In the Sunday night intro, the host of 2012 Primetime Emmy Awards also pokes fun at President Obama, Charlie Sheen, Jon Hamm and Hollywood's narcissism.
Jimmy Kimmel kicked off 2012 Primetime Emmy Awards with a pre-recorded bathroom sketch and then cracked political jokes in his monologue. The host was supported by all-girl stars in the former and dissed GOP presidential candidate Mitt Romney in the latter.
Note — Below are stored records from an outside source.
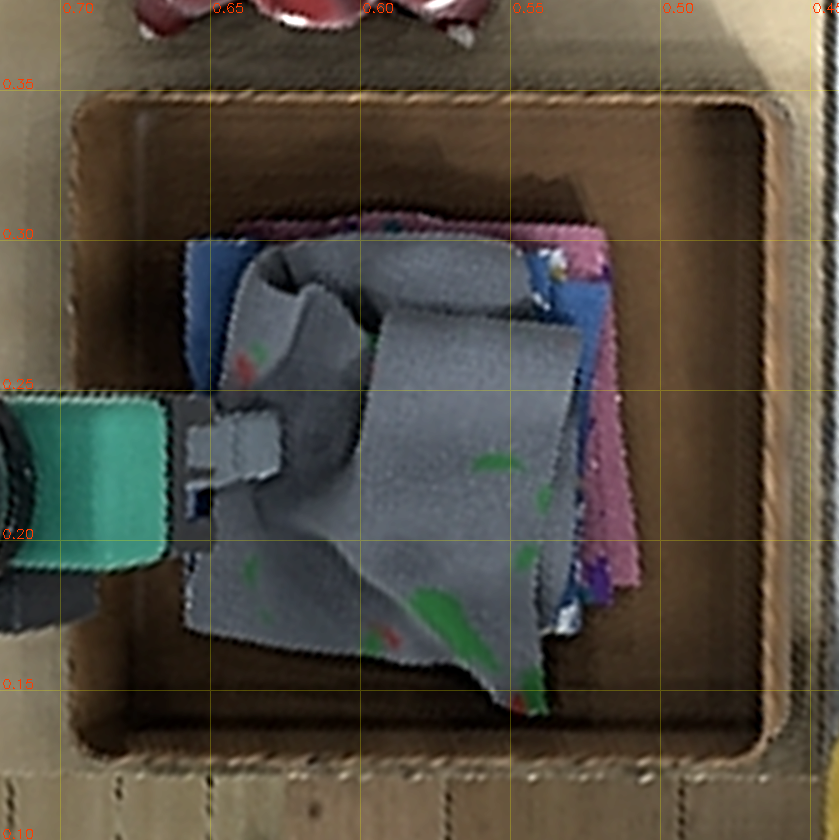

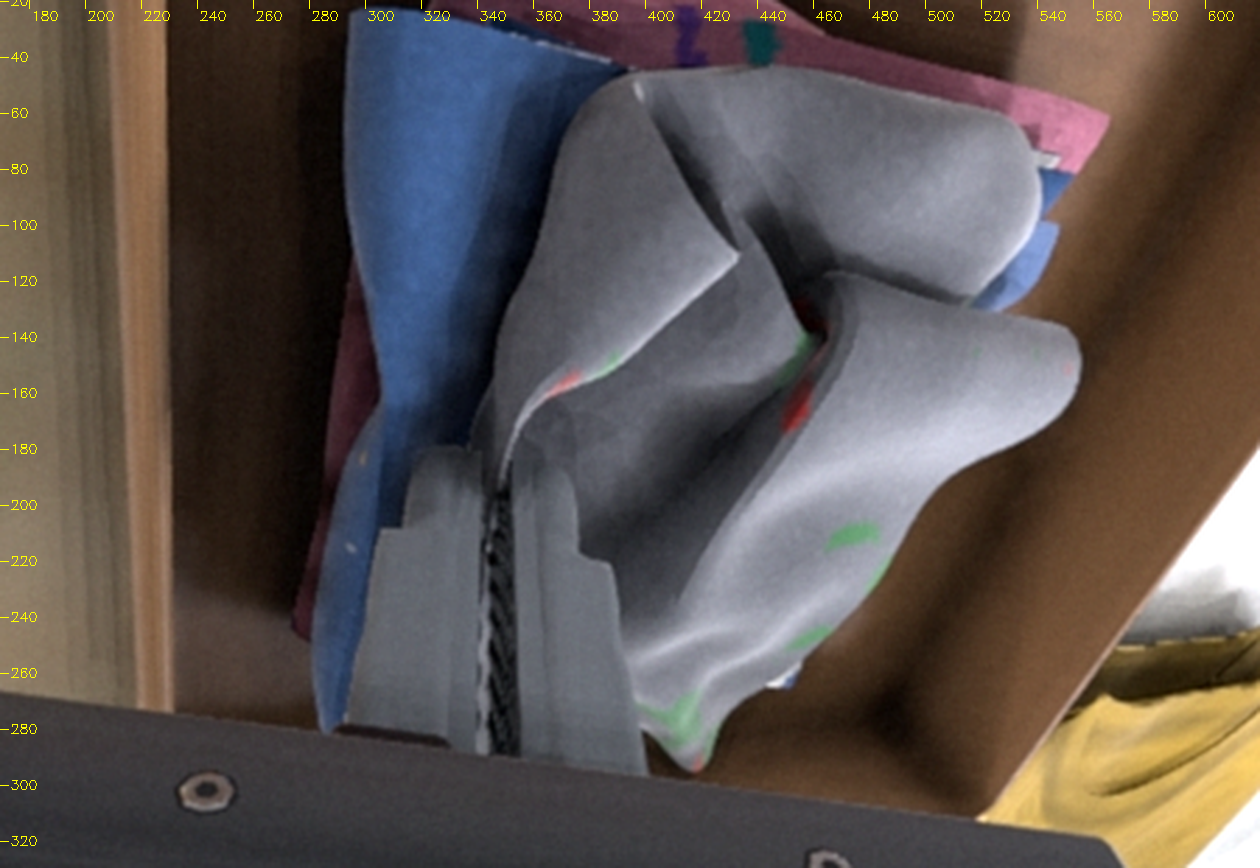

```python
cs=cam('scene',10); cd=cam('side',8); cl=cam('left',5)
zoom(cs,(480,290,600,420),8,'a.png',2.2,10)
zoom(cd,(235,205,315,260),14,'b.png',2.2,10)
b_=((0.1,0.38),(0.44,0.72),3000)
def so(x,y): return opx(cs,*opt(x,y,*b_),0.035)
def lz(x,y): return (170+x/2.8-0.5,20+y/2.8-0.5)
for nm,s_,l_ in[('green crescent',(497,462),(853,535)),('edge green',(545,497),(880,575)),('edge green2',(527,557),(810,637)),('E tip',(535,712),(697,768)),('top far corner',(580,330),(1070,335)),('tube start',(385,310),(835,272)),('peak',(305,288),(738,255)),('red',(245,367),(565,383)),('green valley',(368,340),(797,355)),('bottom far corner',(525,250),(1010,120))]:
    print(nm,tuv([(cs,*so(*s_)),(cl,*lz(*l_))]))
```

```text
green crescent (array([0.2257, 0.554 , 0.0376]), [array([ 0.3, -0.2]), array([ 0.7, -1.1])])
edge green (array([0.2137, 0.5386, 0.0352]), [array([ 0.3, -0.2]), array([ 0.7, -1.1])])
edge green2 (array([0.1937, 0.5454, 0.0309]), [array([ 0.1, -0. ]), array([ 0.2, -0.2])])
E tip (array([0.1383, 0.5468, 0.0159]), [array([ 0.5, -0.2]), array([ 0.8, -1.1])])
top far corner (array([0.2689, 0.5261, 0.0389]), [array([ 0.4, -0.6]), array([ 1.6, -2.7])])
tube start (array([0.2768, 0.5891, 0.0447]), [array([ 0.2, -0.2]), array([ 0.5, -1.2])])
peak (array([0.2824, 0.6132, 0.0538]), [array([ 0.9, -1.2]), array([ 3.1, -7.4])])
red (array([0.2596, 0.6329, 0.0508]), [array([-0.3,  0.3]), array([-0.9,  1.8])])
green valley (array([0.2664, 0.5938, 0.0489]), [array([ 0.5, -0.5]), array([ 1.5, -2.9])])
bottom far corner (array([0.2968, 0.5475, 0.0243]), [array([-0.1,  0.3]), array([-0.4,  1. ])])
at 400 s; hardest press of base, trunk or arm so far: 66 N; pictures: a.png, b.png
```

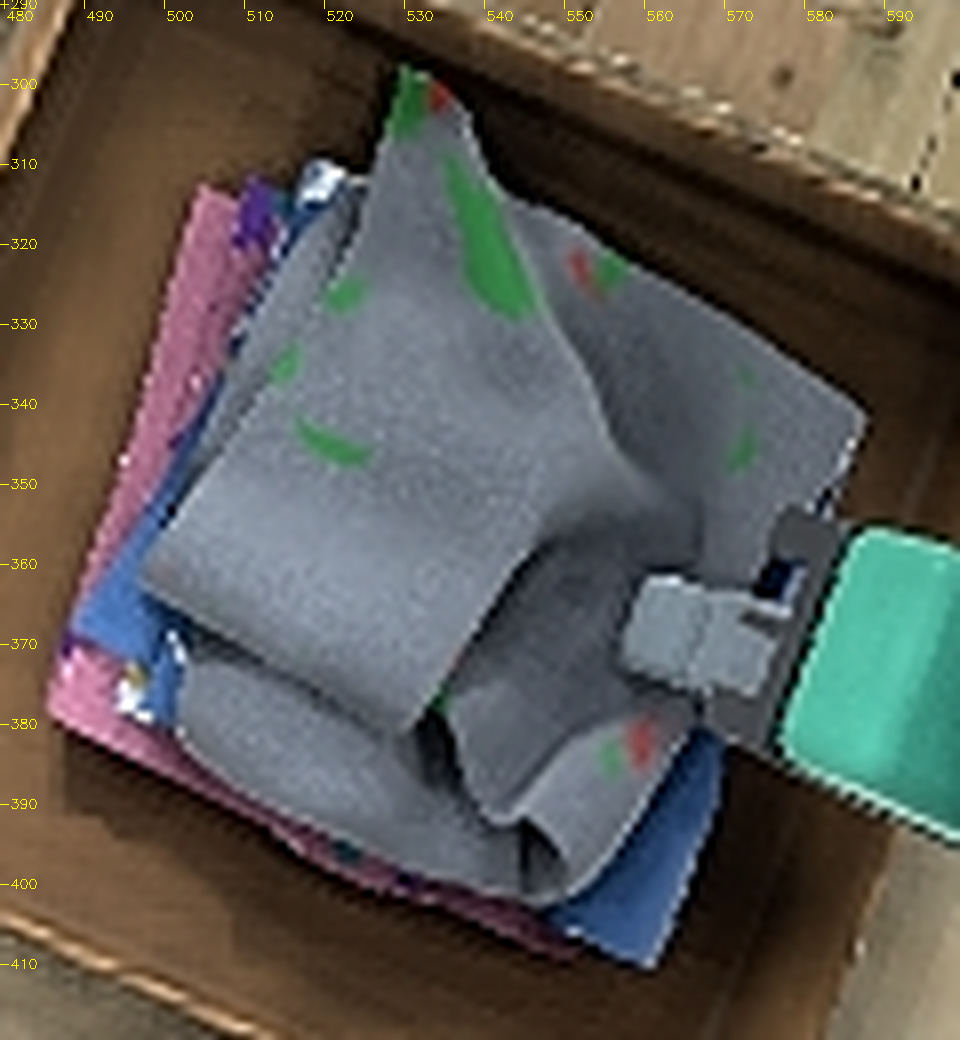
In the skit, Kimmel burst into a bathroom cubicle crying over a Botox job gone wrong. Christina Hendricks, Mindy Kaling, Zooey Deschanel and a naked Lena Dunham helped him fix his face in an unconventional way before Ellen DeGeneres saved him from lack of pants.
In his monologue later, he said, "TV is an American institution, and yet, one out of every five nominees tonight is British. ... I will admit that 'Downton Abbey' is an amazing show, there's so much meticulous attention to detail." He added, "It really gives you a sense of what it must have been like to grow up in Mitt Romney's house."
"Are any of you voting for Mitt Romney?" the comedian asked the cheering crowd. "Alright, 40 Republicans, and the rest godless liberal homosexuals," he said. "Being a Republican in Hollywood is like being a Chick-Fil-A sandwich on the snack table at 'Glee'."
In the spirit of fair play, Kimmel also made fun of Democratic Presidential candidate, Barack Obama, who once said he loved watching Showtime's drama about government fighting terrorism. "I don't think the President should be watching 'Homeland' for the same reason Charlie Sheen shouldn't be watching 'Breaking Bad'," he quipped.
To "Mad Men" lead actor Jon Hamm who got nominated five times for Outstanding Lead Actor in a Drama Series but hasn't won yet, Kimmel said, "I for one am shocked you didn't win tonight." Hamm lost the coveted title to Damian Lewis from "Homeland" that night.
Kimmel also dissed Hollywood's narcissism, "Tonight is the night we honor the one thing in Hollywood we love more than anything else: ourselves. That's how the Emmys got their names. M, E, me," before concluding, "Let's start this off, poor Steve Buscemi hasn't eaten in a week."